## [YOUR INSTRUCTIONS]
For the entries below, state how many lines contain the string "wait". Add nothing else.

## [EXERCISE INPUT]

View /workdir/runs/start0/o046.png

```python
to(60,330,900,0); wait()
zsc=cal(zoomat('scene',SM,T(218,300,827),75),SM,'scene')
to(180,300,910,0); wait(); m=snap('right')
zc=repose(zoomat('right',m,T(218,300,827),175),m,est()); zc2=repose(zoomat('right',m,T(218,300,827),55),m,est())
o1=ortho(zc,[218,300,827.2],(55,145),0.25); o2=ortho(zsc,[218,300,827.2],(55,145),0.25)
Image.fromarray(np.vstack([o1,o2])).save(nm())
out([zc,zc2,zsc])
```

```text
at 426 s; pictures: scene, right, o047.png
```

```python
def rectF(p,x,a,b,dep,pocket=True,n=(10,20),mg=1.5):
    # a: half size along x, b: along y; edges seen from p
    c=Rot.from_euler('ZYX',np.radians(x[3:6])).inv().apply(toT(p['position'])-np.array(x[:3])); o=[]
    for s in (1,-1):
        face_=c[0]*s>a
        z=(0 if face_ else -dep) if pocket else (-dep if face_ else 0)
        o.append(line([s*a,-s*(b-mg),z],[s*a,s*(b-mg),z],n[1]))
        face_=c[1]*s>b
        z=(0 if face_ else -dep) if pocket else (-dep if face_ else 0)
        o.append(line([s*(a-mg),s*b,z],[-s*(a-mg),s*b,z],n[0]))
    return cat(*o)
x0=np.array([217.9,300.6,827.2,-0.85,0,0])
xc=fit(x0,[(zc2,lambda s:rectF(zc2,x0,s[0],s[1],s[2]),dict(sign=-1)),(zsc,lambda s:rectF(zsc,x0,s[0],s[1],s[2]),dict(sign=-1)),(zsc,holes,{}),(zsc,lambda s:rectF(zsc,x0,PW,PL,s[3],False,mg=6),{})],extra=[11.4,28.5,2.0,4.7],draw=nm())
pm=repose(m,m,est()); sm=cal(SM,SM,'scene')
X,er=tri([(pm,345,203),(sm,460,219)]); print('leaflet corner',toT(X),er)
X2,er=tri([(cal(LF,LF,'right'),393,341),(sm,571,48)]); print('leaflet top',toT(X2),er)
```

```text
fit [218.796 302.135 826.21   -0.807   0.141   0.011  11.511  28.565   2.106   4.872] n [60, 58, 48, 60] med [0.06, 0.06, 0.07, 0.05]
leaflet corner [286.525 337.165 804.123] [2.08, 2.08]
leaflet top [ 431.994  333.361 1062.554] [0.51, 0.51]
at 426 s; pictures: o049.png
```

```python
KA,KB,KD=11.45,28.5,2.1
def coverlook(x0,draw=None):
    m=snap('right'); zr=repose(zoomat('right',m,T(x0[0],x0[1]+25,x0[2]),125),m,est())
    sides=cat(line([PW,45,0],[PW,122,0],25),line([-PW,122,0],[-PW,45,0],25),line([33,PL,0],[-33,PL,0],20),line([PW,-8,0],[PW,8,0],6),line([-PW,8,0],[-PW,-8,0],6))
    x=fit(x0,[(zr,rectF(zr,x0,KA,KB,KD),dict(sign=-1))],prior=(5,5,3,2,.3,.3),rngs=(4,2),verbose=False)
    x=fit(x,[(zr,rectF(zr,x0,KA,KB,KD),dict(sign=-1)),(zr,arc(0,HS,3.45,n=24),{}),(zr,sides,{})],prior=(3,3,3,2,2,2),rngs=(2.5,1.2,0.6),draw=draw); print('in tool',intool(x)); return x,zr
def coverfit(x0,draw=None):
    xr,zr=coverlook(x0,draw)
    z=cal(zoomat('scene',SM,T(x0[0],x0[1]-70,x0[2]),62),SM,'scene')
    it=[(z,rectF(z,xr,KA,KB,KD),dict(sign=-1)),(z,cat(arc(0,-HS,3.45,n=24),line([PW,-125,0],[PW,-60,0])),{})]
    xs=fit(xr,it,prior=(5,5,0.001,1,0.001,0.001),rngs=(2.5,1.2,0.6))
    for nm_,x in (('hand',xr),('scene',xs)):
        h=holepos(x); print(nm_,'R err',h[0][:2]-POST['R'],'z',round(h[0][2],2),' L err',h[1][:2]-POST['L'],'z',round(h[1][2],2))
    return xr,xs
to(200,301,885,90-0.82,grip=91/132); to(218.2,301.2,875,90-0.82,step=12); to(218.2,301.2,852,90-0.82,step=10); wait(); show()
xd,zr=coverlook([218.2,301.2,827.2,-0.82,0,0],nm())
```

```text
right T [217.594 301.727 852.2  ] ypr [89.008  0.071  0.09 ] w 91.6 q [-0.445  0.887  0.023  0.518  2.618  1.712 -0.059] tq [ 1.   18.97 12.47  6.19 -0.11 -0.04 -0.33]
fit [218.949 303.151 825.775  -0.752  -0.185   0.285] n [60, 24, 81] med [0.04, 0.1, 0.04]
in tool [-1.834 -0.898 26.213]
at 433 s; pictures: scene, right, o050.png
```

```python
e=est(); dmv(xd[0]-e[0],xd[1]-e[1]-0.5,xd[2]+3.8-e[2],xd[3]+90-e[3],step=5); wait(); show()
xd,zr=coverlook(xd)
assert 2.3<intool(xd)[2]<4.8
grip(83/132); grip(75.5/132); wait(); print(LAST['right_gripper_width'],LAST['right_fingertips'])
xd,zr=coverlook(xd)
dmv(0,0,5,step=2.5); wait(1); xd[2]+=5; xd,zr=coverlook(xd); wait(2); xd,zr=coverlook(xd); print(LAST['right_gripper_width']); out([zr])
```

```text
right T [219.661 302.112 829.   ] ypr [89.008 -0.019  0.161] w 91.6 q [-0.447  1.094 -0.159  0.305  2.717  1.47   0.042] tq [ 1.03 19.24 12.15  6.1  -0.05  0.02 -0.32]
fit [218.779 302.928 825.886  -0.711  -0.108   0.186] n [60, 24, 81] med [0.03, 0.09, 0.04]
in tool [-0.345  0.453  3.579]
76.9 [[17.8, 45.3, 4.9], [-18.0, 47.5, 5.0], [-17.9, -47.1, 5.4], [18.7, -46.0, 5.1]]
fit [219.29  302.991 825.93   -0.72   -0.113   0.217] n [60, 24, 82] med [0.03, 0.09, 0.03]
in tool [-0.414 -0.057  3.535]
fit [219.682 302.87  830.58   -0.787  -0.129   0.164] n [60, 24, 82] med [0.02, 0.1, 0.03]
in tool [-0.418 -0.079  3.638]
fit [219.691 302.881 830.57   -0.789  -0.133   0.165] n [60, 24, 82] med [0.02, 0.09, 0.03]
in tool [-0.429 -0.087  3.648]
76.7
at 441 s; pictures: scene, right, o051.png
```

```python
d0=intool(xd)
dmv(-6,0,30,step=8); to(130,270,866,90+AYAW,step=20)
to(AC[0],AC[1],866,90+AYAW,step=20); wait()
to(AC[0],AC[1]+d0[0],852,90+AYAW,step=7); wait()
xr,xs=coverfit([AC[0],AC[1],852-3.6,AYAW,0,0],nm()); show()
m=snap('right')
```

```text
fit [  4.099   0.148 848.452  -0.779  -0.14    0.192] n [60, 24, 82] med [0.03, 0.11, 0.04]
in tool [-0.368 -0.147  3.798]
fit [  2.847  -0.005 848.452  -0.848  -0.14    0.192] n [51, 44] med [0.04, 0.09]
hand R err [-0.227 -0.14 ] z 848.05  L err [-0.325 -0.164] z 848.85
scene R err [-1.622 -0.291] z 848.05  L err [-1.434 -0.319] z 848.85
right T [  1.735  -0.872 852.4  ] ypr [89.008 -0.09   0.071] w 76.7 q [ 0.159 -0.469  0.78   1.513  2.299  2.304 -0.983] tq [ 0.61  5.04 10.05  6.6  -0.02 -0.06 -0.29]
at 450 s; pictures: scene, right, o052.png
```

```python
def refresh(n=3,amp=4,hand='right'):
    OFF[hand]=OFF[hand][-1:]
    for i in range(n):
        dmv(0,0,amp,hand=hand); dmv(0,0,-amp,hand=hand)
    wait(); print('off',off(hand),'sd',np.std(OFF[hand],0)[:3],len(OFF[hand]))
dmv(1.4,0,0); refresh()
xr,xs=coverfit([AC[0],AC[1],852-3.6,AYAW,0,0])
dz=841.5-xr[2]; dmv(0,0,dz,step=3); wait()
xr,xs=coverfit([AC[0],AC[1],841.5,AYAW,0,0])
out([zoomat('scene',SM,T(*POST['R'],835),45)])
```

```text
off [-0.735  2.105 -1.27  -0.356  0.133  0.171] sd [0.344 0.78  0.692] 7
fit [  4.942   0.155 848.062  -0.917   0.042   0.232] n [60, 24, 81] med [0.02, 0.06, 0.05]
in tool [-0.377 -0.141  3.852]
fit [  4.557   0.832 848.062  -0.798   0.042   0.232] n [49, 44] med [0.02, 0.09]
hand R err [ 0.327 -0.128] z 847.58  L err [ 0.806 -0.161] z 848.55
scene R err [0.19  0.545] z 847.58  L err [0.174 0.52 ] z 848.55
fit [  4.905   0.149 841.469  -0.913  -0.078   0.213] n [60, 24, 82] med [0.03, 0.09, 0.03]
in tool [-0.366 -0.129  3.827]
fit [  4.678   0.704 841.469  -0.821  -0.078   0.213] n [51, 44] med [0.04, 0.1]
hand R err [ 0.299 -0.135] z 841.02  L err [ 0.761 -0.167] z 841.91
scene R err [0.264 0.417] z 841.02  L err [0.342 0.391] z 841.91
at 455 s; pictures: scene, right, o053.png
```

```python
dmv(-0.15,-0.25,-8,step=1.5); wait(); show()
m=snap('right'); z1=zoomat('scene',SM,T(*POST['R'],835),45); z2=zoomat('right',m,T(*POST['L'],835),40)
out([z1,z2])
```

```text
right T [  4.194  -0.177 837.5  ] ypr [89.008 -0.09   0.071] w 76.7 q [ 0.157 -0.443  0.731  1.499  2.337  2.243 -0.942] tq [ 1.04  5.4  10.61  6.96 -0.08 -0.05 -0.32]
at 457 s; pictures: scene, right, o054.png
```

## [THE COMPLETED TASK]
11